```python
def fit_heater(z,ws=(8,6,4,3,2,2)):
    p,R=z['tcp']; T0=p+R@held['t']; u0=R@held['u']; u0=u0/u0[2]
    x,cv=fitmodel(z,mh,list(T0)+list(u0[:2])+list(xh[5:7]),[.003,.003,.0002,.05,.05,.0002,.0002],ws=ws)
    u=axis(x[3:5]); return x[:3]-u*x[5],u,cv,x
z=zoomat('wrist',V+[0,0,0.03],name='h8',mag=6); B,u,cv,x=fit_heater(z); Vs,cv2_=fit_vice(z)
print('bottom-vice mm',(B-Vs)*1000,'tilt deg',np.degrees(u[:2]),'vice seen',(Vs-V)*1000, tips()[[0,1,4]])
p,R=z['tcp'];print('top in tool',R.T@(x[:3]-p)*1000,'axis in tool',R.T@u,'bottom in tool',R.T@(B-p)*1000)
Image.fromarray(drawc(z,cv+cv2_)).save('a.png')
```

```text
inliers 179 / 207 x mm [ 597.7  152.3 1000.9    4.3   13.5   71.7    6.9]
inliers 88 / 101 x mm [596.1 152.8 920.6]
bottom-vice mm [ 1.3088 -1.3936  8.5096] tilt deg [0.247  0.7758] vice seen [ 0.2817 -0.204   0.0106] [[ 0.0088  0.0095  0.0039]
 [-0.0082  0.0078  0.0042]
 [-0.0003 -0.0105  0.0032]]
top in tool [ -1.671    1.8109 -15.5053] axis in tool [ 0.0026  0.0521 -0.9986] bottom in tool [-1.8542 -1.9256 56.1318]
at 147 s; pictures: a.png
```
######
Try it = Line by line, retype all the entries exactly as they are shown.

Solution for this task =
```python
def fit_heater(z,ws=(8,6,4,3,2,2)):
    p,R=z['tcp']; T0=p+R@held['t']; u0=R@held['u']; u0=u0/u0[2]
    x,cv=fitmodel(z,mh,list(T0)+list(u0[:2])+list(xh[5:7]),[.003,.003,.0002,.05,.05,.0002,.0002],ws=ws)
    u=axis(x[3:5]); return x[:3]-u*x[5],u,cv,x
z=zoomat('wrist',V+[0,0,0.03],name='h8',mag=6); B,u,cv,x=fit_heater(z); Vs,cv2_=fit_vice(z)
print('bottom-vice mm',(B-Vs)*1000,'tilt deg',np.degrees(u[:2]),'vice seen',(Vs-V)*1000, tips()[[0,1,4]])
p,R=z['tcp'];print('top in tool',R.T@(x[:3]-p)*1000,'axis in tool',R.T@u,'bottom in tool',R.T@(B-p)*1000)
Image.fromarray(drawc(z,cv+cv2_)).save('a.png')
```

```text
inliers 179 / 207 x mm [ 597.7  152.3 1000.9    4.3   13.5   71.7    6.9]
inliers 88 / 101 x mm [596.1 152.8 920.6]
bottom-vice mm [ 1.3088 -1.3936  8.5096] tilt deg [0.247  0.7758] vice seen [ 0.2817 -0.204   0.0106] [[ 0.0088  0.0095  0.0039]
 [-0.0082  0.0078  0.0042]
 [-0.0003 -0.0105  0.0032]]
top in tool [ -1.671    1.8109 -15.5053] axis in tool [ 0.0026  0.0521 -0.9986] bottom in tool [-1.8542 -1.9256 56.1318]
at 147 s; pictures: a.png
```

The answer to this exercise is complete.